## DEV Community

Pacharapol Withayasakpunt

Posted on

# What is NP hardness?

I saw this when learning about k-means clustering, but why NP-hard? What about P?

Also,

The P versus NP problem is a major unsolved problem in computer science.

Why?

Matthieu Cneude • Edited

I'll try. If somebody see a mistake (or a better way to explain that), please let a comment :)

P are problems which can be solved in Polynomial time. It is said that the problem is tractable, which means that the time a computer needs to solve your problem is normally not that long.

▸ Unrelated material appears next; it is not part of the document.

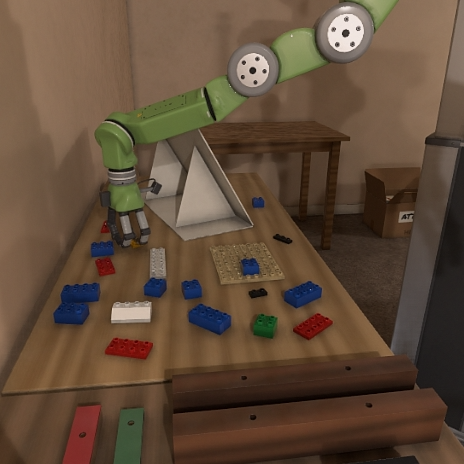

NP means Nondeterministic Polynomial time. NP problems can't be solved in polynomial time by a computer (means in a reasonable amount of time). However, it has never been proved, but it's highly suspected. If you have the solution of an NP problem, you could check if it solves the problem in reasonable amount of time; but the difficult part is to find the solution.

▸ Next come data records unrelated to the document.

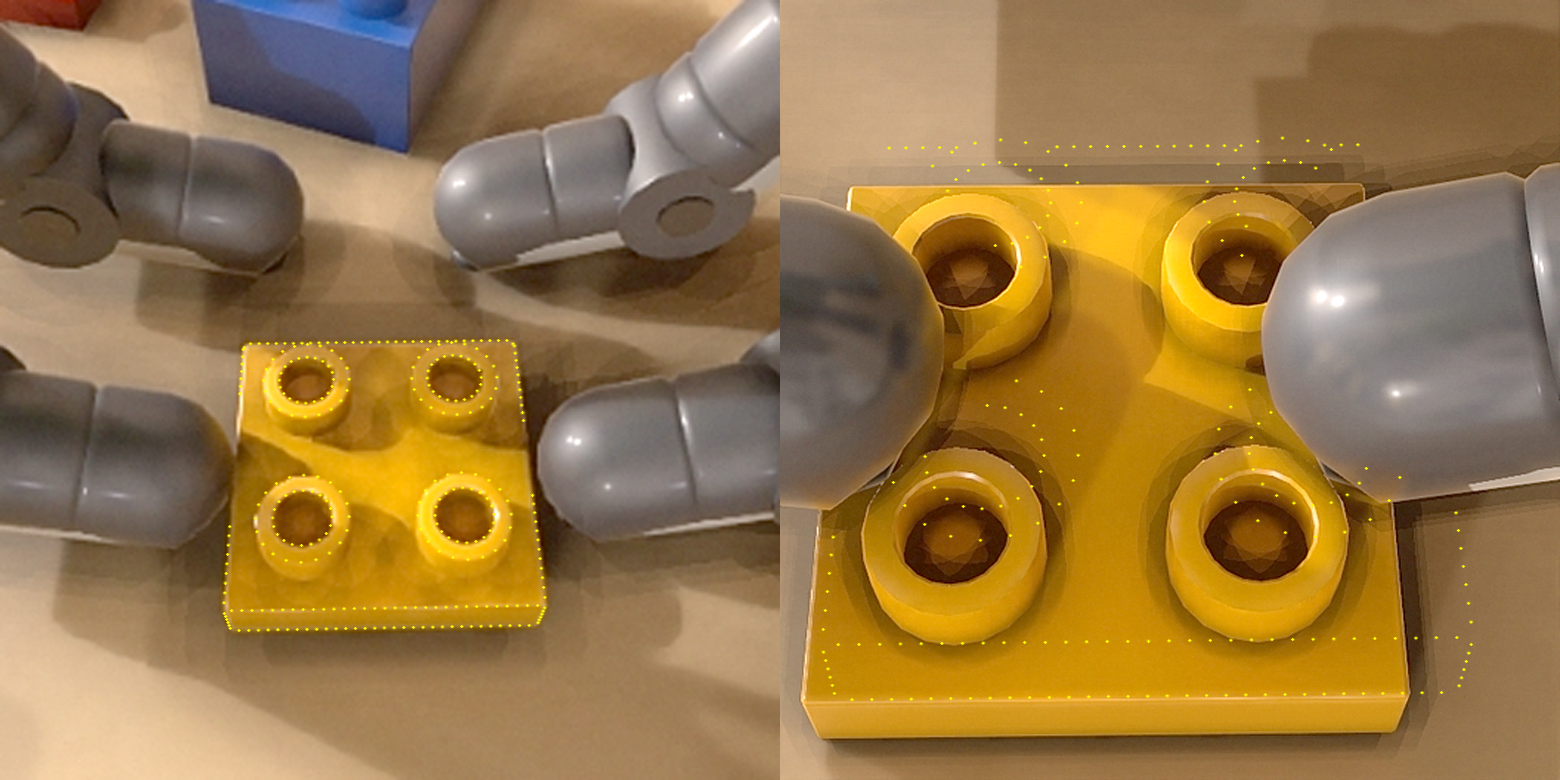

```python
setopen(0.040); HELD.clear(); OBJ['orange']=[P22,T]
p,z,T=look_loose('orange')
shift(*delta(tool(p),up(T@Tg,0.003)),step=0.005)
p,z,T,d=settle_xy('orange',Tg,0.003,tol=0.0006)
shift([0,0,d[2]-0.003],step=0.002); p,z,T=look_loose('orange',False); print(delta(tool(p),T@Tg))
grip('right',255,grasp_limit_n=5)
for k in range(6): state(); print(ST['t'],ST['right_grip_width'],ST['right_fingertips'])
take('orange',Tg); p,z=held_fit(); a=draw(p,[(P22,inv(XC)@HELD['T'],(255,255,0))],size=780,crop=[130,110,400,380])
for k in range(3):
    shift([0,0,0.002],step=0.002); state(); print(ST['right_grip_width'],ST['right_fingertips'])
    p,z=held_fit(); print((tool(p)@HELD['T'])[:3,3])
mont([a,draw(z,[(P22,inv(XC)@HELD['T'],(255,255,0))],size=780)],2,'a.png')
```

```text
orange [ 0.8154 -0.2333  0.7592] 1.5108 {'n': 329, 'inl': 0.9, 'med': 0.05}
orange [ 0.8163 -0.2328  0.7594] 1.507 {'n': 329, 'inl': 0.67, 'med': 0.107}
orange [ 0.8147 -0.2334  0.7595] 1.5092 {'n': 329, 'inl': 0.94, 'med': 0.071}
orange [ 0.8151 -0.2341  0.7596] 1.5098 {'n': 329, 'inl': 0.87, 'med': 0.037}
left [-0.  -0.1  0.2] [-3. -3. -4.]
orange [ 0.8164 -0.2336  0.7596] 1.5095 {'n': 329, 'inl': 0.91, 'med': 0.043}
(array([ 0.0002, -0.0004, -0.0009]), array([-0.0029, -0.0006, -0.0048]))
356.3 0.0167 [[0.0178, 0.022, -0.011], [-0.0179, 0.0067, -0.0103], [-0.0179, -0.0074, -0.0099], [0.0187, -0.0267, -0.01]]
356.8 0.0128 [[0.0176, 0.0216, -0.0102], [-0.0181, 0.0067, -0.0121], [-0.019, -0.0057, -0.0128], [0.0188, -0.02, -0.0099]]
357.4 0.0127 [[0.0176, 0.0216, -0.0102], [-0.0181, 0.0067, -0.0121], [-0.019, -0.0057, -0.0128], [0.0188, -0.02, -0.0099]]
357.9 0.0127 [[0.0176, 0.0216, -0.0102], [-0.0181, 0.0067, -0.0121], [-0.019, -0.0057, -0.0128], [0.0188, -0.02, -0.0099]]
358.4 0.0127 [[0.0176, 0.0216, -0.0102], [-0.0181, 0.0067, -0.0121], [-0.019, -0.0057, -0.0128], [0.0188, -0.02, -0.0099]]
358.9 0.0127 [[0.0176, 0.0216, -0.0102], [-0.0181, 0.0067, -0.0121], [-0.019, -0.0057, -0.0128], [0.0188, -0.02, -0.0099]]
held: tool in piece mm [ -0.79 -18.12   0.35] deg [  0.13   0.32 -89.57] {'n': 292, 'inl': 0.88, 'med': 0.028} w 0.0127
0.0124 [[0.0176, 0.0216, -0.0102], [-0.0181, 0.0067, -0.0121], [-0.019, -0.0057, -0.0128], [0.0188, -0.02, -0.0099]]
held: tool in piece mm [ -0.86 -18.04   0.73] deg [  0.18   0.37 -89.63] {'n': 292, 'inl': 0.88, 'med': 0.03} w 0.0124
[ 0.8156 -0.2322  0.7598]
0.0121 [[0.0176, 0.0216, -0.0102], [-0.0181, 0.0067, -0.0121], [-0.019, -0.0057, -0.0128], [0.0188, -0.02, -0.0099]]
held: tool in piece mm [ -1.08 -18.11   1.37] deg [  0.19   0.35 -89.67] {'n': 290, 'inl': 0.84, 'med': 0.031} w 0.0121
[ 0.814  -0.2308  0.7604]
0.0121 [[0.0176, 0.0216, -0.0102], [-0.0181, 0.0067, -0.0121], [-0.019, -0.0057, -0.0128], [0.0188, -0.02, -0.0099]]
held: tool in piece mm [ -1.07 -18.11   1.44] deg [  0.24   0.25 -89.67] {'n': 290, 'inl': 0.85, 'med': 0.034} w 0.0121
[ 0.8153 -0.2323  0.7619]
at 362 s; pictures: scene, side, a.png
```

The major unsolved problem you speak about is: can you find a solution as quickly as you can verify if a solution solve a NP problem? If you can prove that yes, in that case we could solve NP problems easily.

NP-complete is a class of problem (> 3000 of them) which are NP, but if you can solve one of these problems, you can use the solution to solve every single other ones. You'll be rich if you can do that.

Austin S. Hemmelgarn

Adding to this, an NP-hard problem is a problem that is known to be at least as difficult to solve as the most difficult to solve problems in the NP complexity class.

A good example of this is traveling salesman problem is a good example of such a problem, at least when what you care about is optimization of the route. Additionally, it also has an NP-complete version (given a length L, determine if a given graph has a tour that is no longer than L, known as the decision version of the traveling salesman problem).

Pacharapol Withayasakpunt • Edited

I see. There is also NP completeness.

However, I am not sure what `non-deterministic` means. (Non-deterministic Turing Machine? -- found YouTube, but will take some time to watch.)

A common misconception is that the NP in "NP-hard" stands for "non-polynomial" when in fact it stands for "non-deterministic polynomial acceptable problems".[4] It is suspected that there are no polynomial-time algorithms for NP-hard problems, but that has not been proven.[5] Moreover, the class P, in which all problems can be solved in polynomial time, is contained in the NP class.[6]

So, how to prove something is NP complete? Or, even NP in the first place?

Matthieu Cneude

I don't know ;) but you should continue to ask that many questions. Keep it up!

Austin S. Hemmelgarn

Yes, the 'nondeterministic' in the name of NP refers to a nondeterministic Turing machine (NTM). Problems that are in NP can be solved in polynomial time on an NTM. This also includes problems in P, which are solvable in polynomial time on a deterministic Turing machine.

NP complete problems are, formally, problems in NP for which every other problem in NP is reducible to that problem in polynomial time. In other words, if an algorithm is found for solving an NP complete problem, you can use that algorithm to solve any other problem in NP by combining it with another algorithm that translates from the problem to be solved to the NP-complete problem (and probably make a very large amount of money by doing so, as many important optimization problems are in NP).

Nathan Kallman

There are a lot of problems that a computer can solve quickly, we've called them `P`.

But there are some we don't know if a computer can solve quickly. If someone already has an answer a computer can quickly check if it's the right answer though. These problems are called `NP`.

Some problems we know are at least as hard as any other `NP` problem we've come across, these we call `NP-hard`. Solving any one of these `NP-hard` problems means that we can solve all the other `NP-hard` and `NP` problems.

Pacharapol Withayasakpunt

Wow, thanks for answering. This also makes sense a lot for layman (or 5-year-old)'s term.